Our board of directors may from time to time determine to pay and declare dividends to shareholders subject to compliance with the requirements set out in the Constitution and the Corporations Act. All dividends unclaimed for one year after having been declared may be invested or otherwise made use of by our board of directors for our benefit until claimed or otherwise disposed of in accordance with our Constitution.

Voting rights

Under our Constitution, the rights and restrictions attaching to a class of shares, each shareholder has one vote on a show of hands at a meeting of the shareholders unless a poll is demanded under the Constitution or the Corporations Act. On a poll vote, each shareholder shall have one vote for each fully paid share and a fractional vote for each share held by that shareholder that is not fully paid, such fraction being equivalent to the proportion of the amount that has been paid to such date on that share. Shareholders may vote in person or by proxy, attorney or representative. Under Australian law, shareholders of a public company are generally not permitted to approve corporate matters by written consent. Our Constitution does not provide for cumulative voting. Note that ADS holders may not directly vote at a meeting of the shareholders but may instruct the depositary to vote the number of deposited ordinary shares their ADSs represent.

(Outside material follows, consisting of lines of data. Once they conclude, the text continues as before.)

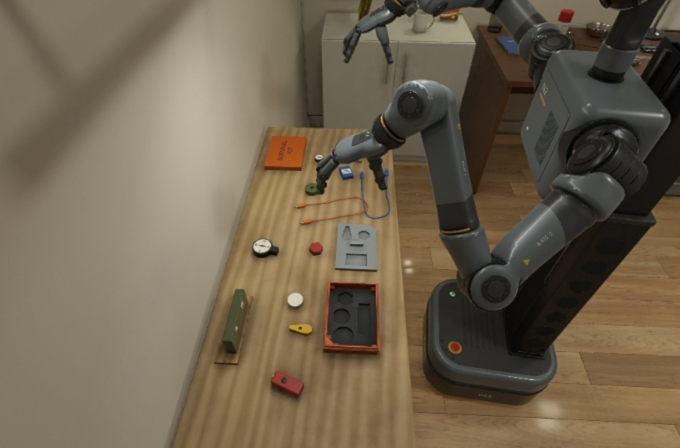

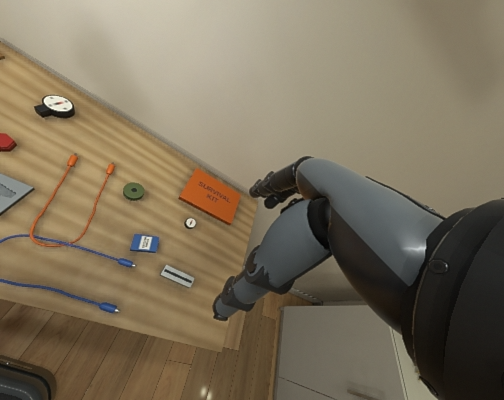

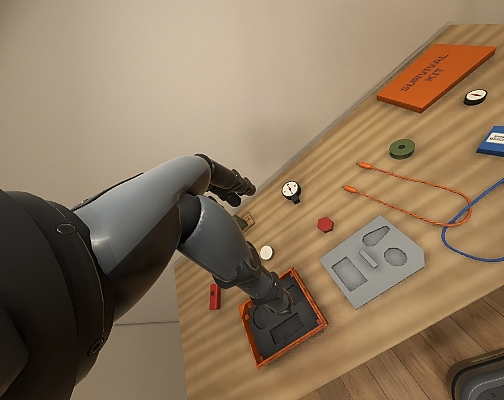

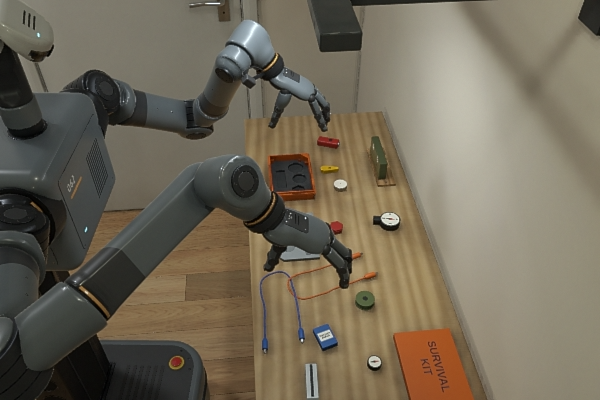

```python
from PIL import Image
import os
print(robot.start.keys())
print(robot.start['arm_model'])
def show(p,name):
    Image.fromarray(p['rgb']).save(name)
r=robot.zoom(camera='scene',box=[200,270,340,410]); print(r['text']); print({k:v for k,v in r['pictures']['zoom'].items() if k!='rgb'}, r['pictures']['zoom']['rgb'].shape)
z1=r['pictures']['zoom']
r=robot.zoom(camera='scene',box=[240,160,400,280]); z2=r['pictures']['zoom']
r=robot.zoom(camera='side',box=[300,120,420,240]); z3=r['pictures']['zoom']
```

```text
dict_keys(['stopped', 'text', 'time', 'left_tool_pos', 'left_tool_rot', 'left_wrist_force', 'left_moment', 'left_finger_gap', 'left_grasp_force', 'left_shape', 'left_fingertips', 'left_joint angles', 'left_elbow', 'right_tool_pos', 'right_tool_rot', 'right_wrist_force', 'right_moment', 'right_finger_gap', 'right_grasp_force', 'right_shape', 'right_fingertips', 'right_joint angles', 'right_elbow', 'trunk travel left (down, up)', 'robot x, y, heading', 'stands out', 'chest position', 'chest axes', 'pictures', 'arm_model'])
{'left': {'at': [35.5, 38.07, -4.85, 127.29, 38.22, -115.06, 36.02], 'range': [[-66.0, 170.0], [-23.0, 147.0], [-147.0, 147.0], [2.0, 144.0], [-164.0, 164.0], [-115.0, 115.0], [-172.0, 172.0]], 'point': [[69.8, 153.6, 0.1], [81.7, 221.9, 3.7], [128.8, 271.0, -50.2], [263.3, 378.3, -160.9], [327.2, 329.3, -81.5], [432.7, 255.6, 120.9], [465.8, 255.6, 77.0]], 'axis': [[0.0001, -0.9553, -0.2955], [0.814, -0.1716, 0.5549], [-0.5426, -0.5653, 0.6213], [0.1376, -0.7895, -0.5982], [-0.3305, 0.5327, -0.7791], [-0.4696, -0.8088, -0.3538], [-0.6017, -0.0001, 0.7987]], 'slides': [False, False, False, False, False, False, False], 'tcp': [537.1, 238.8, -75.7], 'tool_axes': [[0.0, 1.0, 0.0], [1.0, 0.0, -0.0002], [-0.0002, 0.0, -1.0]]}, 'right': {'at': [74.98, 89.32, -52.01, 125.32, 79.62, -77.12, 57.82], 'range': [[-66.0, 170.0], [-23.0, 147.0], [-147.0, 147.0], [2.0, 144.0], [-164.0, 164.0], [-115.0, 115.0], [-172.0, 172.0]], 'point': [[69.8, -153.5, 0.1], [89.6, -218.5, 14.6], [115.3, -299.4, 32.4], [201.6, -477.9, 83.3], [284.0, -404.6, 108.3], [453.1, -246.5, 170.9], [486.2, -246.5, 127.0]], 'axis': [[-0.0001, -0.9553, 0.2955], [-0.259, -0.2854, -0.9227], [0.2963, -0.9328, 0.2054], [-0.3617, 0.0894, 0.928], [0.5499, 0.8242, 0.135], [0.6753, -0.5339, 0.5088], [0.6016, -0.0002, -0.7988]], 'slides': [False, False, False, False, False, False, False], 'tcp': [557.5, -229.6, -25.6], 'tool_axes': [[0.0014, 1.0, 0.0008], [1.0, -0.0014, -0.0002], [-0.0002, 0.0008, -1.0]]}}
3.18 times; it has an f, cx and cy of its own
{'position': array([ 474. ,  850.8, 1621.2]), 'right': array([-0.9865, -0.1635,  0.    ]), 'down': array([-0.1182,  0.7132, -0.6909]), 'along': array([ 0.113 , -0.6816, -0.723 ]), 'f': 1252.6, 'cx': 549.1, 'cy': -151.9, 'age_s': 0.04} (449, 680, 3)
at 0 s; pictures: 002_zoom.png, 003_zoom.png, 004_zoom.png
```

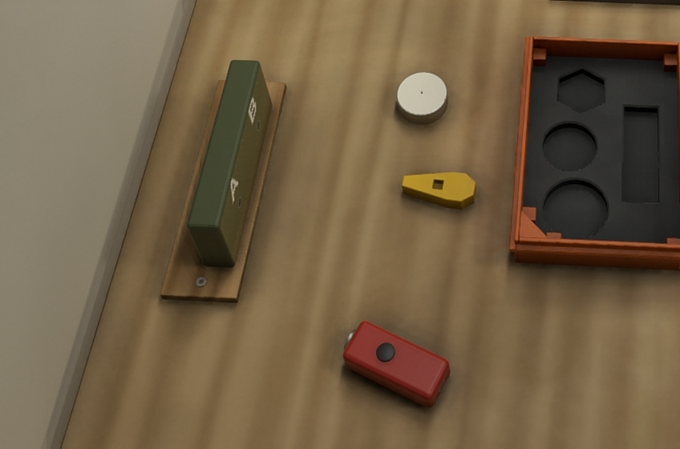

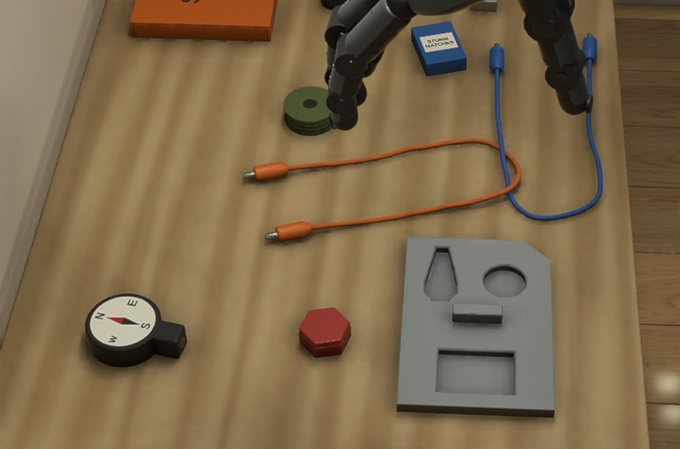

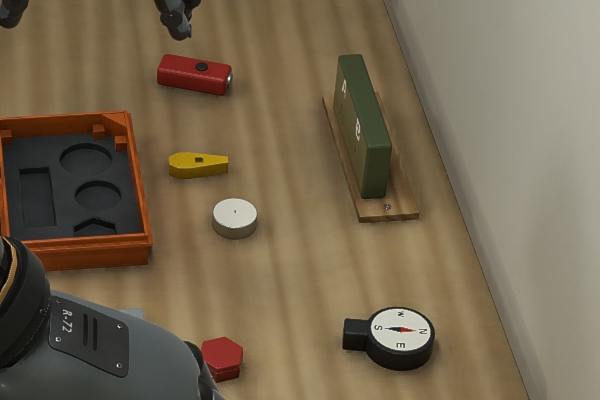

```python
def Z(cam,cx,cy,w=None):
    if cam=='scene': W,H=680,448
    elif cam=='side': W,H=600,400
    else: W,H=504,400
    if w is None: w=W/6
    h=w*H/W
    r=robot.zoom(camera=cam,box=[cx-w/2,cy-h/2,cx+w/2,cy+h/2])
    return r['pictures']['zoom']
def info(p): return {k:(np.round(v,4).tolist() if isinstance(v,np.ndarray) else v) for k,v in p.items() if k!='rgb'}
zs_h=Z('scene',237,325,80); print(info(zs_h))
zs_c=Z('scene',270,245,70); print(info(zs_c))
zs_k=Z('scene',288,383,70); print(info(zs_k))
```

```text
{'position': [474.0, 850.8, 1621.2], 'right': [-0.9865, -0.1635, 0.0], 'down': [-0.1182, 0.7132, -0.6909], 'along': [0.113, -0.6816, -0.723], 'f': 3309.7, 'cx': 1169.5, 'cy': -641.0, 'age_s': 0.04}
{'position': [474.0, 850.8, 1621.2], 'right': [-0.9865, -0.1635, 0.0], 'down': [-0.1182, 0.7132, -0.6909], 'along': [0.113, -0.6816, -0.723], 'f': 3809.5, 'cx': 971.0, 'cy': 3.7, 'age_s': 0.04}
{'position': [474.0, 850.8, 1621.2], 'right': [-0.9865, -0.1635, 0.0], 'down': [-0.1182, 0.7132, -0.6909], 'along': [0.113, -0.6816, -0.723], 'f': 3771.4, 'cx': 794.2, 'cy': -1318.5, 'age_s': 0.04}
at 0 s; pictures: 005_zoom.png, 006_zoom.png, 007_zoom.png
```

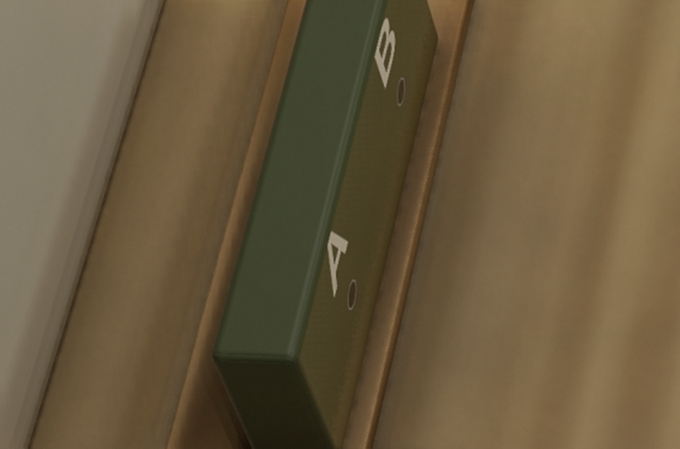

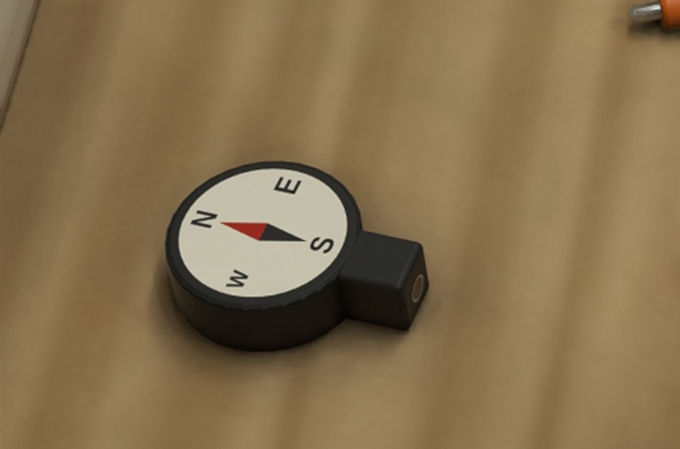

Right to share in our profits

Pursuant to our Constitution, our shareholders are entitled to participate in our profits only by payment of dividends. Our board of directors may from time to time determine to pay dividends to the shareholders; however, no dividend is payable except in accordance with the Constitution and the Corporations Act.

Rights to share in the surplus in the event of winding up

Our Constitution provides for the right of shareholders to participate in a surplus in the event of our winding up, subject to the rights attaching to a class of shares, the Constitution and the Corporations Act.

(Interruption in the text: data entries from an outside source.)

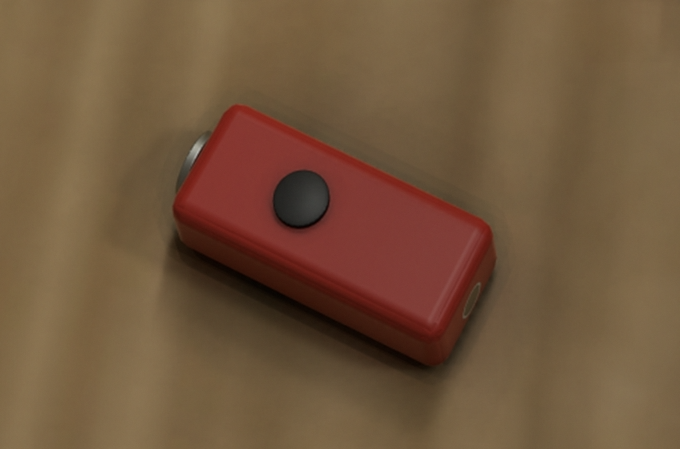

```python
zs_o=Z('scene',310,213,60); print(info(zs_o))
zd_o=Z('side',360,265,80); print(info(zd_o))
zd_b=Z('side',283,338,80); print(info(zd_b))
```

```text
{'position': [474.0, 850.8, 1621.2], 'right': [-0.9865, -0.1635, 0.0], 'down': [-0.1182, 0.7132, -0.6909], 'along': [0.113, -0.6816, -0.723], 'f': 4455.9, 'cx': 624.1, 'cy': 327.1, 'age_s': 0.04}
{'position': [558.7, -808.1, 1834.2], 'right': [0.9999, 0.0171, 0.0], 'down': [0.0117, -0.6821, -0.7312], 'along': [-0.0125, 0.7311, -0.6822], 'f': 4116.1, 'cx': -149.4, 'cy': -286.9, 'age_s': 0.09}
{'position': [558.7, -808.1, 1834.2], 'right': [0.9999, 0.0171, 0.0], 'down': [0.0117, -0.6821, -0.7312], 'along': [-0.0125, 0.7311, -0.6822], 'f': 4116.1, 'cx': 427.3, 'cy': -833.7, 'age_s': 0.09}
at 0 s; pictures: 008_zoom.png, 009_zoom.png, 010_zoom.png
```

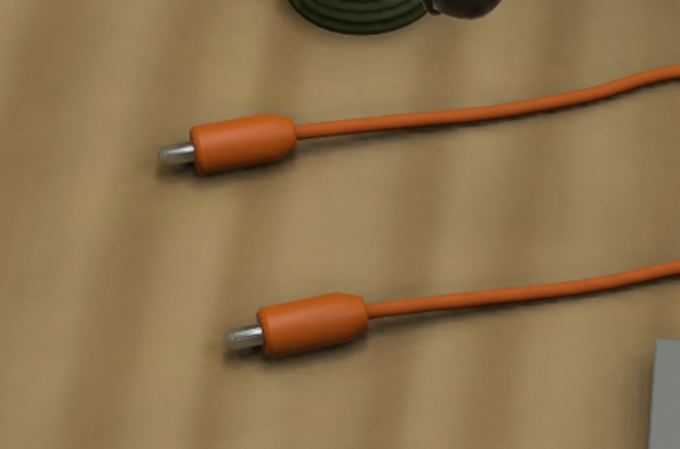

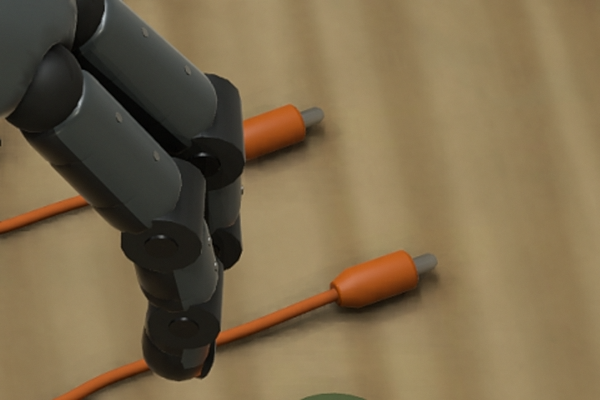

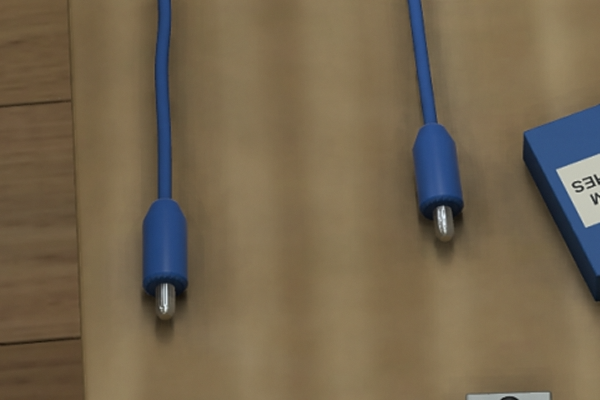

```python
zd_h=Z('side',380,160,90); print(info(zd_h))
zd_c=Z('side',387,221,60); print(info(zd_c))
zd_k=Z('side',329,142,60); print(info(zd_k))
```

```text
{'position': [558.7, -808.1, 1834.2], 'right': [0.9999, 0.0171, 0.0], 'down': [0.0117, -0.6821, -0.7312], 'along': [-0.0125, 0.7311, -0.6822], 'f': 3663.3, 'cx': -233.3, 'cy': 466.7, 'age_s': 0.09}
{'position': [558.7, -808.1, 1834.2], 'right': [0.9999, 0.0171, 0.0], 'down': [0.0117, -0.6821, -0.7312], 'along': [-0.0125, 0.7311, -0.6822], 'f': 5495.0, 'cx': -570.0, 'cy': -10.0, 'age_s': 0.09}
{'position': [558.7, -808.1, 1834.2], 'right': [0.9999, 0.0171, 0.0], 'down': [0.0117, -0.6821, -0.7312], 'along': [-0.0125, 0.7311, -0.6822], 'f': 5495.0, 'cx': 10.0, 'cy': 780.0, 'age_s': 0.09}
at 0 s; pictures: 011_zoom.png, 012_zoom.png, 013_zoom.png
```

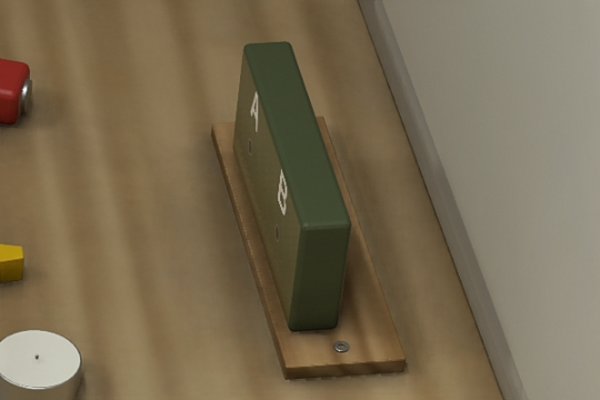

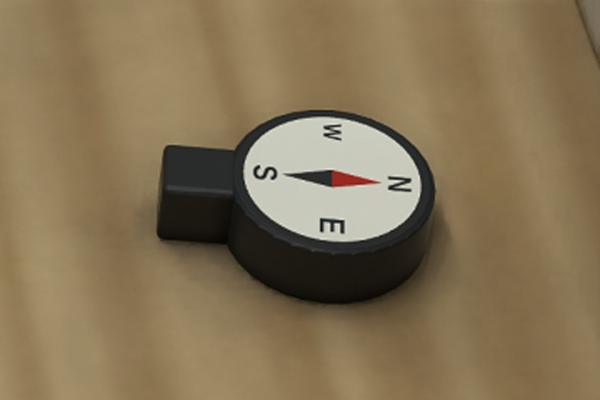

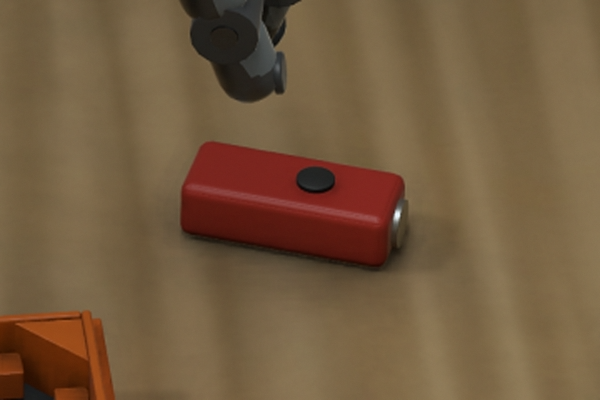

No redemption provision for ordinary shares

There are no redemption provisions in our Constitution in relation to ordinary shares. Under our Constitution, any preference shares may be issued on the terms that they are, or may at the option of Kazia or the holder be, liable to be redeemed or converted into ordinary shares.

Variation or cancellation of share rights

Subject to the Constitution and the Corporations Act and the terms of issue of shares of that class, the rights attached to shares in a class of shares may only be varied or cancelled by either:

 

   

a special resolution passed at a meeting of members holding shares in that class; or

 

   

the written consent of members with at least 75% of the shares in the class.

Directors may make calls

Our Constitution provides that our directors may make calls on a shareholder for all monies unpaid on shares held by that shareholder, other than monies payable at fixed times under the conditions of allotment.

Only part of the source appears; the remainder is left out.